Il Dap guidato da Francesco Basentini si è dimostrato all’altezza nella gestione di questa crisi? E il ministro della Giustizia?
“Questo ci interessa relativamente. Il punto è un altro: si doveva prevedere questa deflagrazione a seguito della sospensione dei colloqui e la si doveva gestire con l’attenzione umana che essa meritava. Si sarebbero dovute spiegare le misure adottate e le si sarebbe dovute accompagnare sin da subito con interventi atti a intervenire in tema di sovraffollamento. L’Italia, già duramente condannata dalla Corte di Strasburgo per il sovraffollamento carcerario, dovrebbe affrontare seriamente e urgentemente questo problema. A tal proposito, accolgo con favore le dichiarazioni della presidente del Tribunale di sorveglianza di Milano circa le misure che intende adottare per alleggerire le carceri quanto più possibile in seguito all’emergenza coronavirus e circa la volontà di richiedere al ministero e al Dap che si prendano sulle spalle la responsabilità del sovraffollamento e prevedano modifiche normative in modo da alleviare la permanenza in carcere.
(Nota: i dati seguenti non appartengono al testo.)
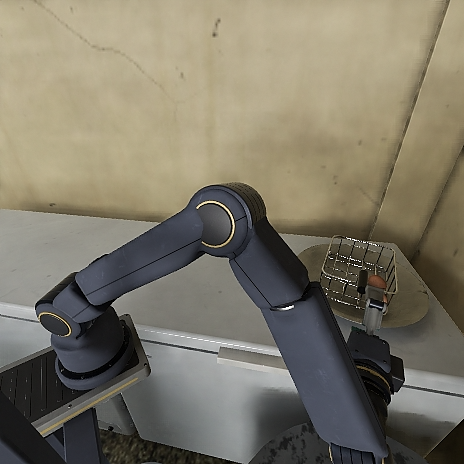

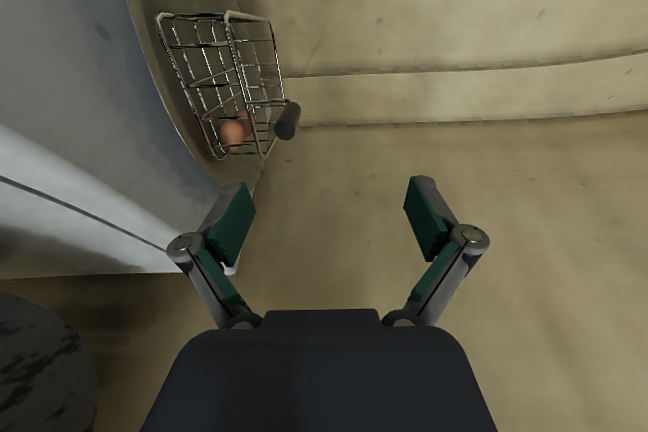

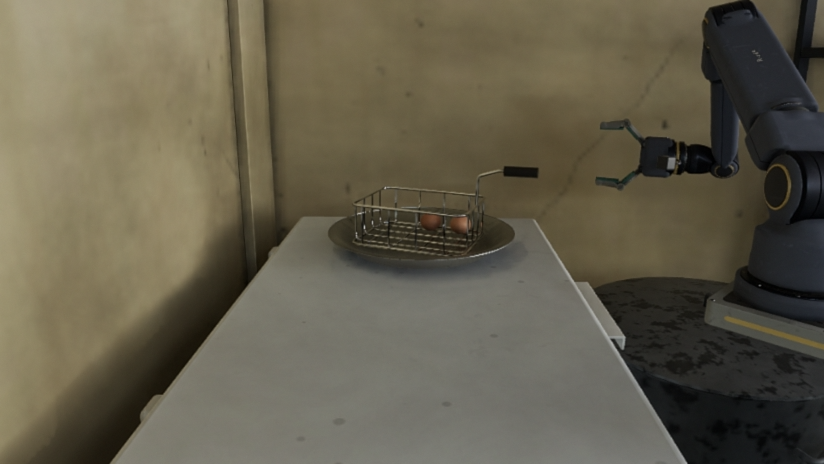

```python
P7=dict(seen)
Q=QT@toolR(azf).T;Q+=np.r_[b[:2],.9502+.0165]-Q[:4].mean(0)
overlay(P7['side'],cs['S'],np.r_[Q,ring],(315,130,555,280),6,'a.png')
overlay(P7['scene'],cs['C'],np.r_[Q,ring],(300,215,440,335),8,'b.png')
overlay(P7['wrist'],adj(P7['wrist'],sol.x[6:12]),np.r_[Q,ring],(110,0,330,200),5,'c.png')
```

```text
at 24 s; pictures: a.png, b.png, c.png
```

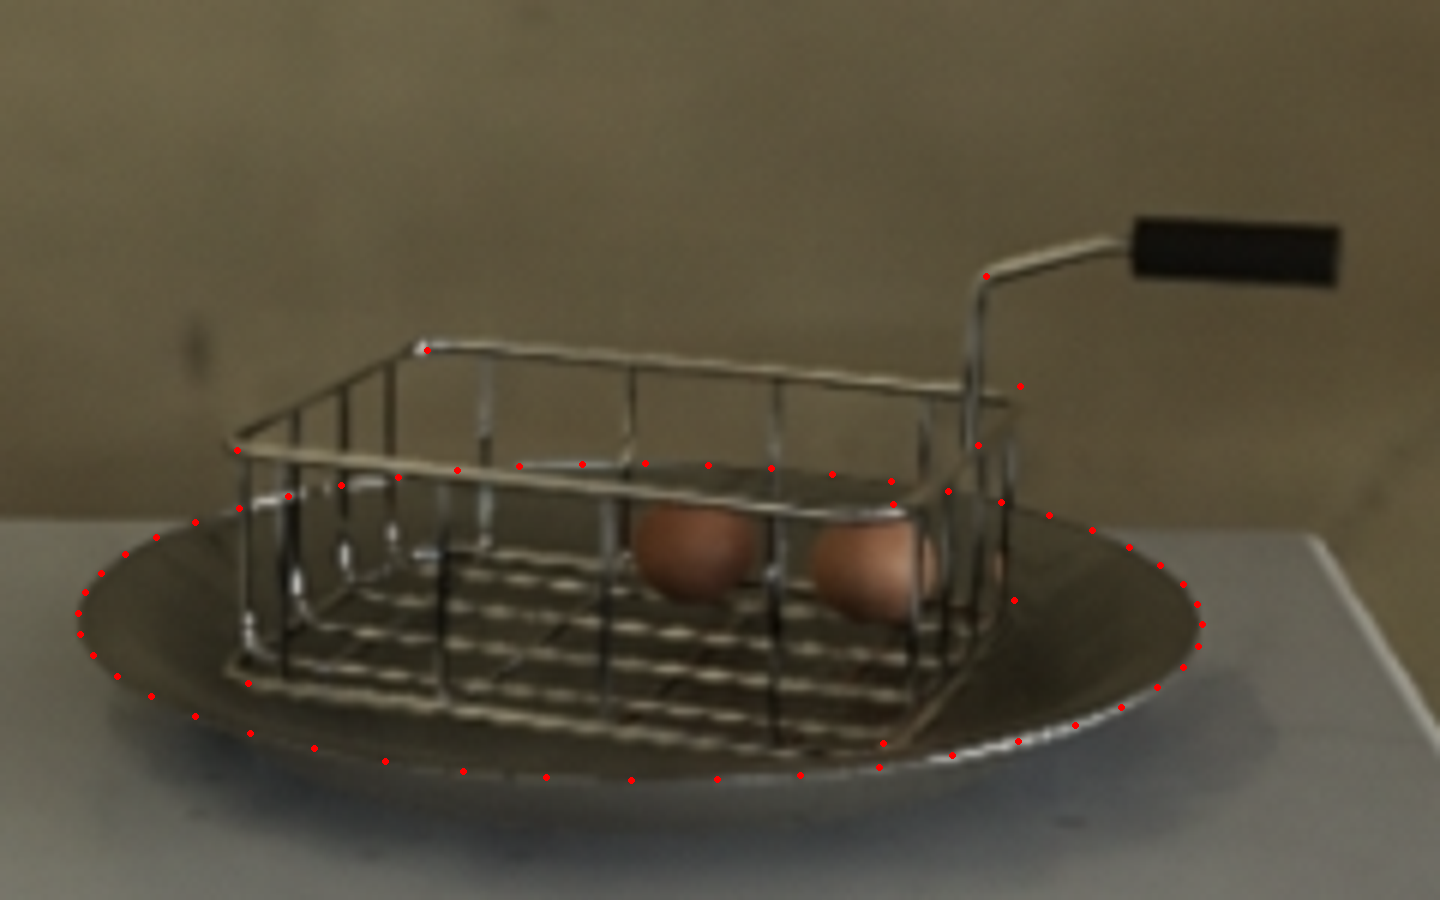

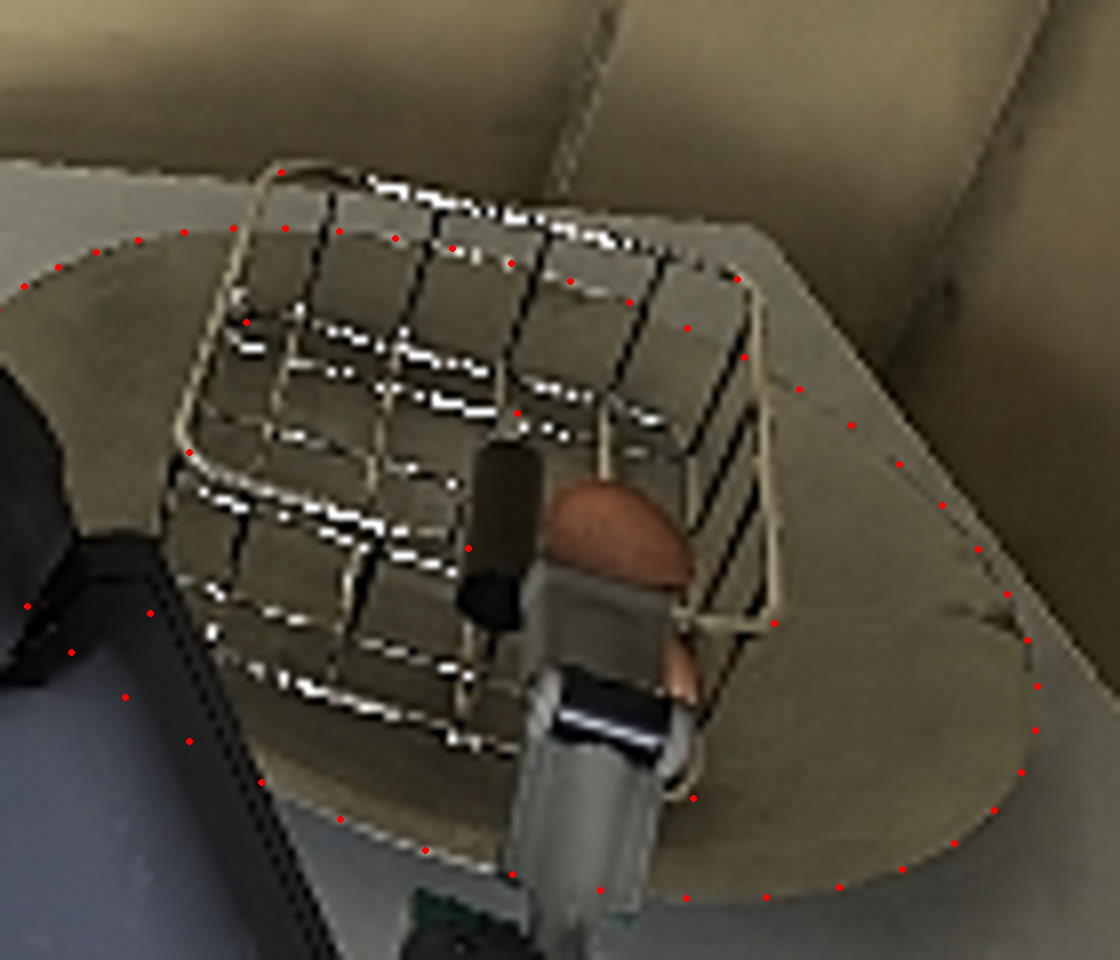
Credo nell’importanza di creare, a tal fine, sinergie tra le strutture penitenziarie e le tante virtuose realtà locali. Per questa ragione, già da mesi stavo lavorando a un progetto di reinserimento che coinvolgerà i soggetti sottoposti a misure di sicurezza. Questo, con la collaborazione della direttrice del carcere di Modena - a cui va tutta la mia solidarietà e vicinanza - e il coinvolgimento di alcune associazioni di volontariato del distretto fortemente impegnate da anni in questo settore”. 
   
Il nuovo decreto, appena pubblicato, contiene a suo avviso norme adeguate?
“Assolutamente no. Si tratta di norme timide che estendono in misura minima la portata di alcune norme già in vigore, introducendo però al contempo nuove limitazioni alla loro applicazione. Penso soprattutto al testo dell'articolo 123, la cui applicazione appare condizionata in larghissima misura alla disponibilità dei ‘braccialetti elettronici’ e, in certa misura, a un provvedimento del capo del Dap per cui dovremmo potere attendere ancora 10 giorni... Mentre in queste ore si apprende che si sono registrati i primi casi di Covid-19 in diverse carceri. Ma siamo ancora in tempo: come suggerivo già diversi giorni fa, esistono delle misure concrete e a costo zero che dovrebbero essere adottate immediatamente. Auspico, ad esempio, che tutti i tribunali di sorveglianza adoperino al massimo gli strumenti di legge che consentono la detenzione domiciliare a chi ha un residuo breve di pena; che la sussistenza di patologie a rischio in caso di contagio sia fatta rientrare tra le ipotesi di concessione della detenzione domiciliare e dell’affidamento ai servizi sociali; così come proposto da Antigone ed altre importanti realtà. Che senso ha, ad esempio, l’art. 124 dell’odierno decreto? Ai detenuti in semilibertà, già dunque valutati come non pericolosi, si sarebbe potuta concedere la possibilità di dormire a casa tout court, prevedendo un regime di eccezioni specifiche. Poi, superata la situazione di crisi, si dovrà pensare ad affrontare i gravi problemi strutturali e ripensare il sistema punitivo in termini di maggiore efficacia in termini rieducativi e di risocializzazione”.